Шрифт:
Закладка:
Примечательно, что испытания не требуют от Рыжика волевых усилий – ей просто не оставили выбора, и она смирилась с необходимостью поступить так, как полагается. В каких-то случаях ей разрешают просто подождать, и трудность исчезает или преодолевается кем-то другим. В остальных испытаниях от нее довольно того, чему мамы учат детей в дошкольном детстве: помоги слабому, накорми голодного, не навреди другому. Это рудименты волшебной сказки – помните, они проявлялись однажды в 1970-е годы, в музыкальных фильмах Юрия Цветкова. Только герой волшебной сказки не воспринимает такие просьбы встречных персонажей как испытания и обычно получает за доброту волшебный предмет. В «Рыжике» такие функциональные ходы утрируются и называются полноценными испытаниями. Так, повинуясь закону волшебной сказки, образ Рыжика тоже сокращается до функции: она не более чем воплощение послушания. И Зазеркалье, где ничего не отражается наоборот, а скучно дублируется обычный мир, только украшенный королевскими излишествами, легко освобождается ничегонеделанием – нужно просто быть хорошей, и все наладится. Так воспитывают девочек, и еще, помните, это главный девичий способ преодоления препятствий: добродетельное поведение. Испорченный миропорядок исправляет само появление принцессы. Так думают хорошие девочки.

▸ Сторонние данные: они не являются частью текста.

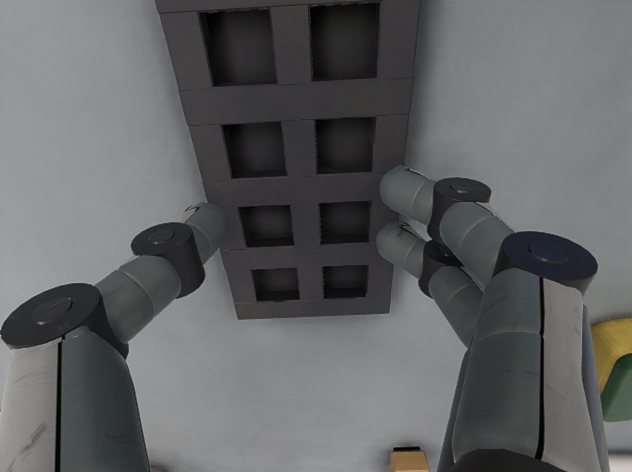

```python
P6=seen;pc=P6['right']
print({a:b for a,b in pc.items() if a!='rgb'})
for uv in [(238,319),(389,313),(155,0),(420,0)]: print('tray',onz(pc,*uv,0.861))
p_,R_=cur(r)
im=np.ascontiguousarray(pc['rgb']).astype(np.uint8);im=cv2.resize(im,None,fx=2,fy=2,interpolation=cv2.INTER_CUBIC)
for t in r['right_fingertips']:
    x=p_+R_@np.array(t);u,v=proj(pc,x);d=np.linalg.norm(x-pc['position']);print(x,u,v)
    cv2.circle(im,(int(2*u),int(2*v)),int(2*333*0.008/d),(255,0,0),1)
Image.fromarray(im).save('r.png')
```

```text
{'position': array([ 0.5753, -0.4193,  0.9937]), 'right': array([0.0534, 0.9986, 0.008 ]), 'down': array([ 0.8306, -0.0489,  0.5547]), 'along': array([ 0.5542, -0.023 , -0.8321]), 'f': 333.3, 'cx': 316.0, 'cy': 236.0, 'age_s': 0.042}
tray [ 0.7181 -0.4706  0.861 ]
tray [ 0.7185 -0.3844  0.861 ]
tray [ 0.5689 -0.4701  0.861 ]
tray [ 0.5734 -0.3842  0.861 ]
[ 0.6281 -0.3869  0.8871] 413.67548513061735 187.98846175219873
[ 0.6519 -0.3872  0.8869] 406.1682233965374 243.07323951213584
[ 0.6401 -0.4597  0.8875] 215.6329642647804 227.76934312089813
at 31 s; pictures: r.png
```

Кадр из фильма «Рыжик в Зазеркалье»
Главным испытанием Рыжика не становится ни одно из тех, что готовит ей Мортиус, – ни преодоление слабости, ни различение сущностей, ни самопожертвование: главное – защита своей самостоятельности. И его Рыжик проваливает, потому что каждый встречный персонаж вынуждает ее поступать так, как ему нужно. Что есть взросление, если не установление личных границ, отделение себя от большого мира родительской (читай, чужой) воли? С этим Рыжик не справляется, хотя как будто побеждает злые чары и целый мир спасает. У Рыжика нет выбора, помогать или нет, ее единственный способ воспринимать мир – забыв о себе, отзываться на всякую просьбу. Если на миг увлечься, можно увидеть в метаниях Рыжика, помимо разных взрослых страхов, страх ошибиться и перестать быть хорошей, который иногда намеренно выращивают в девочках. Послушно следуя по чужой просьбе обратно в детство (пока волшебная страна для подростка – образ из прожитого детства), Рыжик – снова – соглашается не взрослеть. Кажется, так герои-пионеры начинают исподволь проговаривать свою травму абсолютного послушания. Фантастическая страна, воплощение детства, в фильмах Елены Туровой ни разу не становится привлекательной и дружелюбной, и путь героя по ней больше похож на жуткое странствие Данте по кругам ада.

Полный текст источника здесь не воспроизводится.